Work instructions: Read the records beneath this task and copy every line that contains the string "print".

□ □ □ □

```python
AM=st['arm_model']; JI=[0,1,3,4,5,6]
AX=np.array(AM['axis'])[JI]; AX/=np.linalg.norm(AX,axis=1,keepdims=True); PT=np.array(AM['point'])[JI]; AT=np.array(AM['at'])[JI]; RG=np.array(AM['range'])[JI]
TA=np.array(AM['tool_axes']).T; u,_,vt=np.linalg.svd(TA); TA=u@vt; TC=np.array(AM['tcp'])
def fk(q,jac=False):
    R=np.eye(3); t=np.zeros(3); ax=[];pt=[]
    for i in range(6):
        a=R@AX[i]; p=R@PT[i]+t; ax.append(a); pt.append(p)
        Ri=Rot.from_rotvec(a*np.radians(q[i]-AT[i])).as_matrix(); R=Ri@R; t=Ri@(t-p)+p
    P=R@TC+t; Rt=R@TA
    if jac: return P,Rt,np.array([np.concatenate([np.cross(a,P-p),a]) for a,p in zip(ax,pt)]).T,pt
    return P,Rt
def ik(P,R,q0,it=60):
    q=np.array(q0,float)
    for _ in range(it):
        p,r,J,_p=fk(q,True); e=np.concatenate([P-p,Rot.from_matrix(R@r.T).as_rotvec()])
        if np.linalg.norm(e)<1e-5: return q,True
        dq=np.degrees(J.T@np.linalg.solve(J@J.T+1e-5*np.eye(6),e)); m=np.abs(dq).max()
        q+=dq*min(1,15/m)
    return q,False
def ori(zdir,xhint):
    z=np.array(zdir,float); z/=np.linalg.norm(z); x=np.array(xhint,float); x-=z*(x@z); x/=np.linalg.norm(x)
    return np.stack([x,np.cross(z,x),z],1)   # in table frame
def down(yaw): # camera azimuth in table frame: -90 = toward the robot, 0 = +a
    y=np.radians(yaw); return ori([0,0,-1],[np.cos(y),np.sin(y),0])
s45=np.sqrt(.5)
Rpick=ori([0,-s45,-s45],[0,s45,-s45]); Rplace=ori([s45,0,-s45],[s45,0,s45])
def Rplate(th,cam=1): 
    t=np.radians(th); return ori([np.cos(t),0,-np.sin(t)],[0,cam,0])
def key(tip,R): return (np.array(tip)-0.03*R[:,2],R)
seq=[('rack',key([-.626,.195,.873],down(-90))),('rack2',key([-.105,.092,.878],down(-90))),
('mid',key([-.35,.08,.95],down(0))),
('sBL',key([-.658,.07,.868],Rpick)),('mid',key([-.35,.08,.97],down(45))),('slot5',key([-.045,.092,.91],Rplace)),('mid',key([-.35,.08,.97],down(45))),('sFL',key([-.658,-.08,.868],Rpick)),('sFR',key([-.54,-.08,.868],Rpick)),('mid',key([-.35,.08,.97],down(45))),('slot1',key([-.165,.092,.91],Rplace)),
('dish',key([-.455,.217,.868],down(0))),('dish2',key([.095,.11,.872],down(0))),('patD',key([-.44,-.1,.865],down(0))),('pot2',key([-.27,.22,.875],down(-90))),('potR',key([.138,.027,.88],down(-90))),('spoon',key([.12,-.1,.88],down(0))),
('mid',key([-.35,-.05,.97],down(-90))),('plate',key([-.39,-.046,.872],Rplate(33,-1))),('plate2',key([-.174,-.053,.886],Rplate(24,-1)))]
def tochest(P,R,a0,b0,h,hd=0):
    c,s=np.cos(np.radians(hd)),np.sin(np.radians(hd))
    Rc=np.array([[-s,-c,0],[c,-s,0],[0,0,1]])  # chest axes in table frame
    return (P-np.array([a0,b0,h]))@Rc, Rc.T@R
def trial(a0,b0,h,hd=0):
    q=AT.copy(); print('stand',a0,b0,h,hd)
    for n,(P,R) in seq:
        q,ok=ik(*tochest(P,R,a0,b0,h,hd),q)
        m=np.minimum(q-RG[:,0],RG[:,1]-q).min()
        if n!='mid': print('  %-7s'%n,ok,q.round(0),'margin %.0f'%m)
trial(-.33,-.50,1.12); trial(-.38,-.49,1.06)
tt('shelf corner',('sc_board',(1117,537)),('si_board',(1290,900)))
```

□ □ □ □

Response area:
    q=AT.copy(); print('stand',a0,b0,h,hd)
        if n!='mid': print('  %-7s'%n,ok,q.round(0),'margin %.0f'%m)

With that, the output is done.